While there is currently work going on south of the interchange, work on the bridge is not yet funded or scheduled, so any work on the arch bridge would be several years off or longer, Hayward said.

In looking at the future of the arch bridge, Mayor Jim Lienhoop and Hayward reached out to the architecture program, which offered to host the charrette session to brainstorm possible design solutions, said Britt Brewer, of Indiana University’s J. Irwin Miller Architecture Program.

During this event, individuals from four design firms — Browning Day, BSA Life Structures, haptiKB and Louis Joyner Architect LLC — will collaborate with students to form concepts for the structure. The four teams will have a few hours to design and develop their ideas before each giving a presentation at the session’s end.

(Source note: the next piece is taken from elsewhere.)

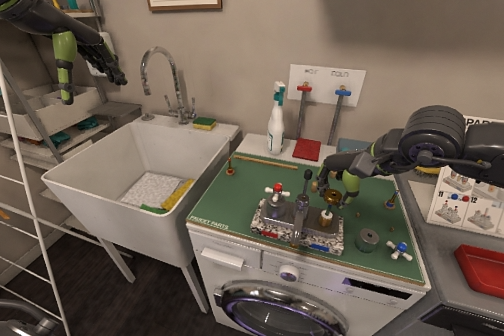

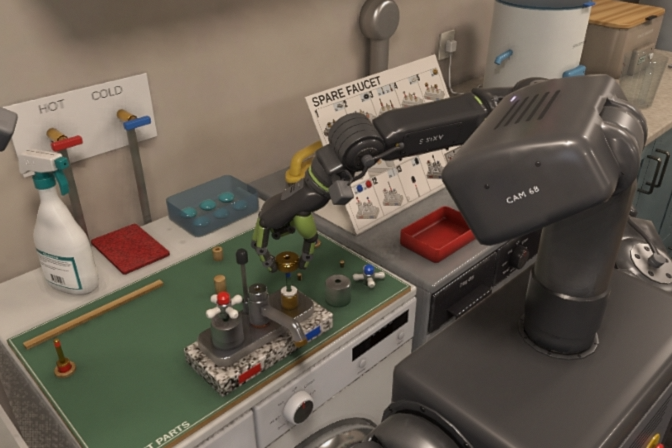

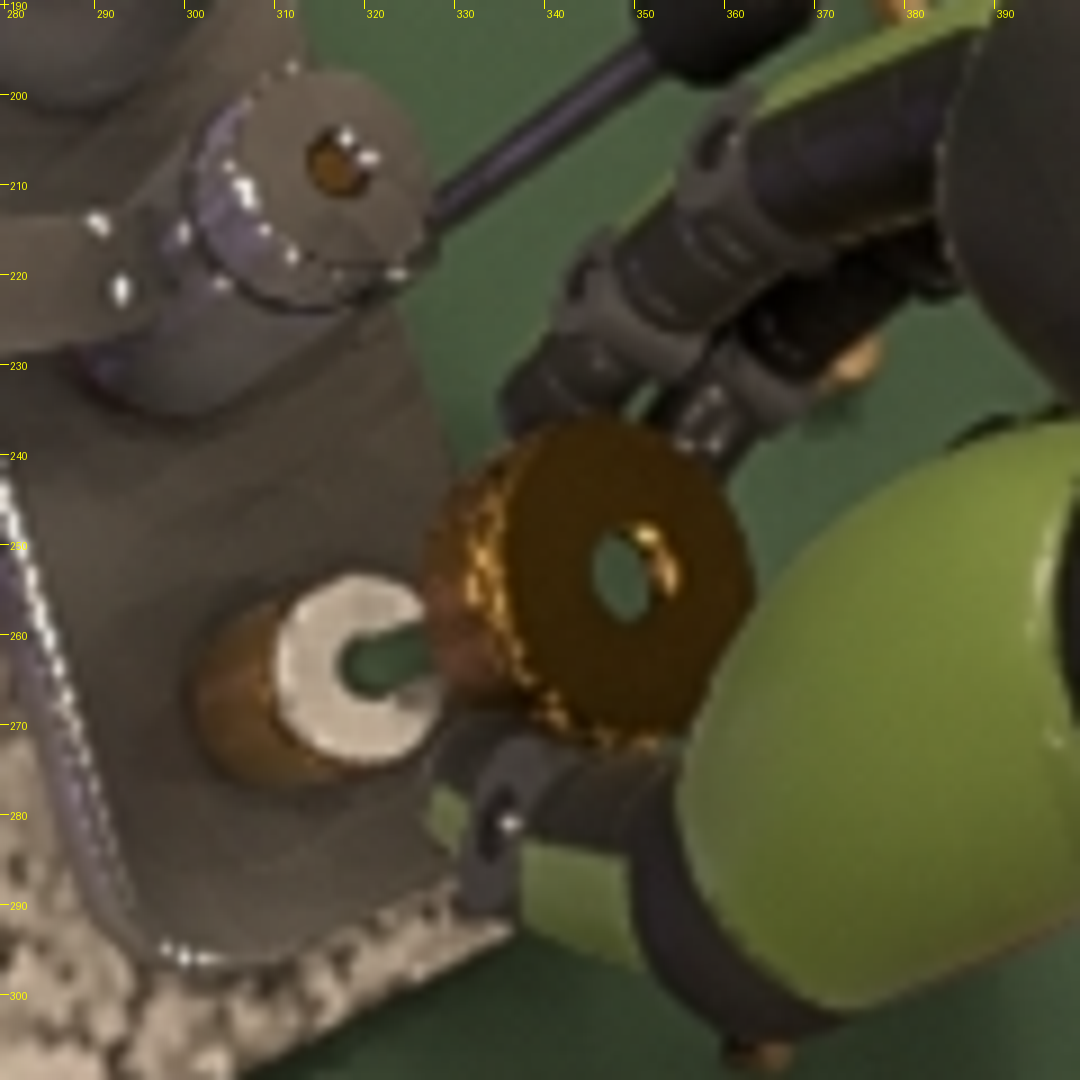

Lienhoop and Hayward will open the event by framing the issue, and other professionals will inform the teams about aspects of the situation and answer their questions. These advisers include representatives from Gustafson Guthrie Nichol, Storrow Kinsella, the Columbus Indiana Architectural Archives, Strand Associates, Griffy Creek Studio LLC, and the architecture program.

The goal of the event, said Brewer, is to produce something that the city can take to its partners on the project, mainly as a way to foster discussion. None of the concepts will necessarily be implemented.

Hayward described the work being done at the charrette as a “classroom exercise, looking at what if this section of highway is widened and what happens to the existing arch structure at the interchange.”

“This is an INDOT project,” he added. “The city is partnering with INDOT as we have since the current overpass and interchange were constructed in the mid-1990s.”

The double-arched bridge was the centerpiece of the $48 million Front Door Project that began in 1990. The bridge was completed in 1997.

As stated by the Columbus Area Visitors’ Center, the bridge “announces to all who are heading north and south that there is something entirely unique to be experienced in this city with so many architectural assets that it lives up to the claim that it is ‘unexpected’ and ‘unforgettable.’ ”

“One of the questions to ask is ‘How does a small Midwestern community announce itself on the interstate?’” said Brewer. “If you go anywhere on the interstate and you stop at a McDonald’s, you could be at any exit on any interstate virtually anywhere in the country. So how do you know where you are? That’s one of the issues that the bridge that crosses at (State Road) 46 sort of deals with. There’s not another bridge like it on an interstate anywhere in the country.”